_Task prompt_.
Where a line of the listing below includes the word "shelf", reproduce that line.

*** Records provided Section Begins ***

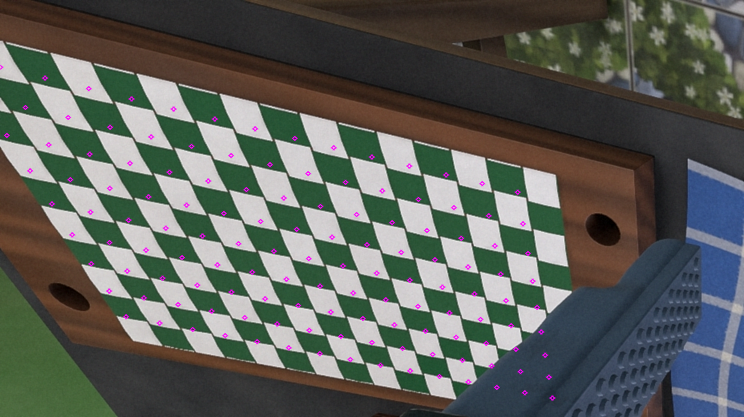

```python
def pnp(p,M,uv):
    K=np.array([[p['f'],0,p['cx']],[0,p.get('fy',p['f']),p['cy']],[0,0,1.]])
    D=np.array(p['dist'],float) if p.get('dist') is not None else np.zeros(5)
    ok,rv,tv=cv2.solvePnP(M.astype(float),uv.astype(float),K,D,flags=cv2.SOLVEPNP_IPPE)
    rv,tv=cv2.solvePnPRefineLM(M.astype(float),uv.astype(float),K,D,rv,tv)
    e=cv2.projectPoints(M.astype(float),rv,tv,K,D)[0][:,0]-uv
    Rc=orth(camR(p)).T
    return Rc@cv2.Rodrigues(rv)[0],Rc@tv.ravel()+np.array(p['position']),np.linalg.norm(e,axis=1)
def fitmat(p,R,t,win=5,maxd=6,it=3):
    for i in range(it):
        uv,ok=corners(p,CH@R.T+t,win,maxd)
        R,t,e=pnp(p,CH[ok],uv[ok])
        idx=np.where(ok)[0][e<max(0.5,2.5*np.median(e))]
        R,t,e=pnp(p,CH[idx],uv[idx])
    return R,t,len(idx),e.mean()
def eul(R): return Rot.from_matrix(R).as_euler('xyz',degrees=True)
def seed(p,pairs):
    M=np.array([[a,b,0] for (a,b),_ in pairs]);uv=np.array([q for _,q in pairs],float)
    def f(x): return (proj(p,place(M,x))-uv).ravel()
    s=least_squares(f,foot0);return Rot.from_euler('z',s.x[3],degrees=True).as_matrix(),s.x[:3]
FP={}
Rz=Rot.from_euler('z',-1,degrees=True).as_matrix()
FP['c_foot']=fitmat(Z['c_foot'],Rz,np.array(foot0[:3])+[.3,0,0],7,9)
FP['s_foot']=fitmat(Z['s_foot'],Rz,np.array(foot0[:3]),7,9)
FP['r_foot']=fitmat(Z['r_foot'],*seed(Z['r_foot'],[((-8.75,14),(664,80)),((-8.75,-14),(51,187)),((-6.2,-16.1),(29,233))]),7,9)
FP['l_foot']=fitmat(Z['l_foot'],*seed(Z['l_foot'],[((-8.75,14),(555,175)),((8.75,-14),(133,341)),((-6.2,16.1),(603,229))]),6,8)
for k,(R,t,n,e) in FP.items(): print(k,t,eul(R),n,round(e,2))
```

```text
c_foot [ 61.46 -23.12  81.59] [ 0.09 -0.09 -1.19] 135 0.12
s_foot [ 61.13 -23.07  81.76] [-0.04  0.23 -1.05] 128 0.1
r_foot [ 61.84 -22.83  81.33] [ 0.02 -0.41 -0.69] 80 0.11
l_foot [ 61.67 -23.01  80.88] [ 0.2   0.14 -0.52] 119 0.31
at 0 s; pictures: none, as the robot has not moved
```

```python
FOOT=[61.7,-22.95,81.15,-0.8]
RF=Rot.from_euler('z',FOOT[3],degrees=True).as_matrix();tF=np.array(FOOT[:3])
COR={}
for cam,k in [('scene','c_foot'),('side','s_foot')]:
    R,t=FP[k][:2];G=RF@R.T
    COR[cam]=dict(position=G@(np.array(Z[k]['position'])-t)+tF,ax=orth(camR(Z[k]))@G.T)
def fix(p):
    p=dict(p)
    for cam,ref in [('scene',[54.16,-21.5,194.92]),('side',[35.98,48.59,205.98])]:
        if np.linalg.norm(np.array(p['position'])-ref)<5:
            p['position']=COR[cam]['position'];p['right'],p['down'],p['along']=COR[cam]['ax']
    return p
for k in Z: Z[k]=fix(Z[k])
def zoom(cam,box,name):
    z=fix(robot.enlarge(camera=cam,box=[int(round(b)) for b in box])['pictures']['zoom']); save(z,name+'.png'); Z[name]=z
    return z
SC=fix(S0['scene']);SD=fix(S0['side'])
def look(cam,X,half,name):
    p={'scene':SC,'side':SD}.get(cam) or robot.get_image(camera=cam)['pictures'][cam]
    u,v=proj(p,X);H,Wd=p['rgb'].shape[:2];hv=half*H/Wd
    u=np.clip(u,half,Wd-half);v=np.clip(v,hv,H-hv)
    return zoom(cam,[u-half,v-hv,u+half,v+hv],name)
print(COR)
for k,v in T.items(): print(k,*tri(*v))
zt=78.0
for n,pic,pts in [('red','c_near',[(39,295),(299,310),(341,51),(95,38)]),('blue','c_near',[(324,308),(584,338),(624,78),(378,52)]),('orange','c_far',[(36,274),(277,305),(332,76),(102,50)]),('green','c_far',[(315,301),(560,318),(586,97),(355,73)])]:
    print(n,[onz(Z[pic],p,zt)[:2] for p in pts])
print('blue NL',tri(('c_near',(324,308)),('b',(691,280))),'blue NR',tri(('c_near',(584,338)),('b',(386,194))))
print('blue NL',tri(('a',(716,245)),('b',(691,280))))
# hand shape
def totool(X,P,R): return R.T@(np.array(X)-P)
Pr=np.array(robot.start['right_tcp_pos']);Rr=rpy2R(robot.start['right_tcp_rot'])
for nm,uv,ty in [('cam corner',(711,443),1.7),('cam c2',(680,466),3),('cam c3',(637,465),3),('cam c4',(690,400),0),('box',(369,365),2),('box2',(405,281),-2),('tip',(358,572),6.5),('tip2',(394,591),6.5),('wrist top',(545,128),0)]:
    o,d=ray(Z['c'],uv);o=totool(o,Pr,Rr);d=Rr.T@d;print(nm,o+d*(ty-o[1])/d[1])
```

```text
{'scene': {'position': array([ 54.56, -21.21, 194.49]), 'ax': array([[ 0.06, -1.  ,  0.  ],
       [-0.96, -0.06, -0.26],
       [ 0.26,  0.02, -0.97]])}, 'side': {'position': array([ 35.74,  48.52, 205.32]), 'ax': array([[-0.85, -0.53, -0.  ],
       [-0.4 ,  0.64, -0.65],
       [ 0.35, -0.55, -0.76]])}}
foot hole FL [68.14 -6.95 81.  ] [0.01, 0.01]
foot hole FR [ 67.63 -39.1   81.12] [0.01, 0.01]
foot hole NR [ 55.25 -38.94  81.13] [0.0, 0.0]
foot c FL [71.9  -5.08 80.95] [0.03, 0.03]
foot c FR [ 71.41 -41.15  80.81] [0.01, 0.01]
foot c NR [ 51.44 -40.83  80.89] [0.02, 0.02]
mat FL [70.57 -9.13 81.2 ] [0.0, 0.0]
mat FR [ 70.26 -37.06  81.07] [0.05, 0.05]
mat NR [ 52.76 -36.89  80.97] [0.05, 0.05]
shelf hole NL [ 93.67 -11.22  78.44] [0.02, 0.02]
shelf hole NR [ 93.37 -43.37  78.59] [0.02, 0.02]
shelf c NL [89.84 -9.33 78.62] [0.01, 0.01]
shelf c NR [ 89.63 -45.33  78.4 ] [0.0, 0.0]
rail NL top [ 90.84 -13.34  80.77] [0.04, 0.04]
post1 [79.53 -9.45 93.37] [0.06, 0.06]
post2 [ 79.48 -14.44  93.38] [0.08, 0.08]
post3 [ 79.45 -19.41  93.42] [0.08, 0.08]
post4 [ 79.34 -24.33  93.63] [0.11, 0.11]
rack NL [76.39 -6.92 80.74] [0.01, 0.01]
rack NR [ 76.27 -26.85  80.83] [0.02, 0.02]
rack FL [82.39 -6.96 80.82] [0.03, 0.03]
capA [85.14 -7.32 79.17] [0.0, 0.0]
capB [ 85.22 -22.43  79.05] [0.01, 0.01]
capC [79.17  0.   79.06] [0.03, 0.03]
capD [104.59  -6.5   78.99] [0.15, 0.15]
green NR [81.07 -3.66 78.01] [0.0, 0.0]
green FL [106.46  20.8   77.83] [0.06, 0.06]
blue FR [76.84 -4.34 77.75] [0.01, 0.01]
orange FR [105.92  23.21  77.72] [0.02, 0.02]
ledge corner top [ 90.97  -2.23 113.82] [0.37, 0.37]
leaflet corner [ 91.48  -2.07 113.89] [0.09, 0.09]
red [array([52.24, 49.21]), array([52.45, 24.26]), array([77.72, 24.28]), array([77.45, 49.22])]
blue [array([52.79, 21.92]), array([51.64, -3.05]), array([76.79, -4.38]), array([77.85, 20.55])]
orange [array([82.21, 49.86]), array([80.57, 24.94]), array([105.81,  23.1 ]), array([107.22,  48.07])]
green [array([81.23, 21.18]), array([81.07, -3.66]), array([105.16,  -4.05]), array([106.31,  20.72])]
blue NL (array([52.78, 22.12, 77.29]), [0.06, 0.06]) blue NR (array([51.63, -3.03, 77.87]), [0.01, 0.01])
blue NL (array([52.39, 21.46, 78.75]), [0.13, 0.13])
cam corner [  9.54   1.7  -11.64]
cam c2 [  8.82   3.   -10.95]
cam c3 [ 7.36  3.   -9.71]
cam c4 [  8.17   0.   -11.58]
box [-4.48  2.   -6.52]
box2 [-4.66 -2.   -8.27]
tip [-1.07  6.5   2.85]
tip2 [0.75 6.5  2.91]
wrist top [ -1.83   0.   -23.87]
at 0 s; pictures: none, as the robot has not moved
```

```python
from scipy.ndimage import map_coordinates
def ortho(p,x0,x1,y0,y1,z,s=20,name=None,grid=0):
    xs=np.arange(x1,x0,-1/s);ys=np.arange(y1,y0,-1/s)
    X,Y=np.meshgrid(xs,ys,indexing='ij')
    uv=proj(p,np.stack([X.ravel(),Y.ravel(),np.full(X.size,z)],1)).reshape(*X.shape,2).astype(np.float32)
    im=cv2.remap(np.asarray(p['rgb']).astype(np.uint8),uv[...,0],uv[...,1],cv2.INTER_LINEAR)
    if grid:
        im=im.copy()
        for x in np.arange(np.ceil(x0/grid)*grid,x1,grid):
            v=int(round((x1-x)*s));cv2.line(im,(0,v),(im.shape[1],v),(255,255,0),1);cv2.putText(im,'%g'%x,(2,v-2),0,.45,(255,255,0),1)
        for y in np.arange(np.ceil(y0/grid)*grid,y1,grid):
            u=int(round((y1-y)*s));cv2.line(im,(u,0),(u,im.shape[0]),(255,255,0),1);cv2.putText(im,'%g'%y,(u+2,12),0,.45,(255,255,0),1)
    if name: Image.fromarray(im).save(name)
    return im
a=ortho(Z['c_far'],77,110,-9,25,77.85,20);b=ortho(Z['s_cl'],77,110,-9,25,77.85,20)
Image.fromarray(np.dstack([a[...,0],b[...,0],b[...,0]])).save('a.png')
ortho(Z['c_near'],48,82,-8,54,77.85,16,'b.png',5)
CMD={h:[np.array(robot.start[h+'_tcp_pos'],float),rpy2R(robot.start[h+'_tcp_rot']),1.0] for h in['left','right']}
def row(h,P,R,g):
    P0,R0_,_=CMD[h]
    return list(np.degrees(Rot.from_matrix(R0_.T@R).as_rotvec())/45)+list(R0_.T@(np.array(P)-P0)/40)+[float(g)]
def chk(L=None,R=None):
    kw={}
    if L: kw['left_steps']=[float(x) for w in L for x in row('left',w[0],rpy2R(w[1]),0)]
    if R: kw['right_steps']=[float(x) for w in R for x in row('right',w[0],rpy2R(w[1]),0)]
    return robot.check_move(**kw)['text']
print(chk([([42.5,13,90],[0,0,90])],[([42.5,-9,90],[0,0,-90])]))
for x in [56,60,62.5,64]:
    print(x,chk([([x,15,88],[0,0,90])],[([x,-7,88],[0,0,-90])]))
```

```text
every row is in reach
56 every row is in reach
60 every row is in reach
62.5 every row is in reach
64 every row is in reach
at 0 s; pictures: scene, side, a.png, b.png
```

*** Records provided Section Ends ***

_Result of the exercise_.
shelf hole NL [ 93.67 -11.22  78.44] [0.02, 0.02]
shelf hole NR [ 93.37 -43.37  78.59] [0.02, 0.02]
shelf c NL [89.84 -9.33 78.62] [0.01, 0.01]
shelf c NR [ 89.63 -45.33  78.4 ] [0.0, 0.0]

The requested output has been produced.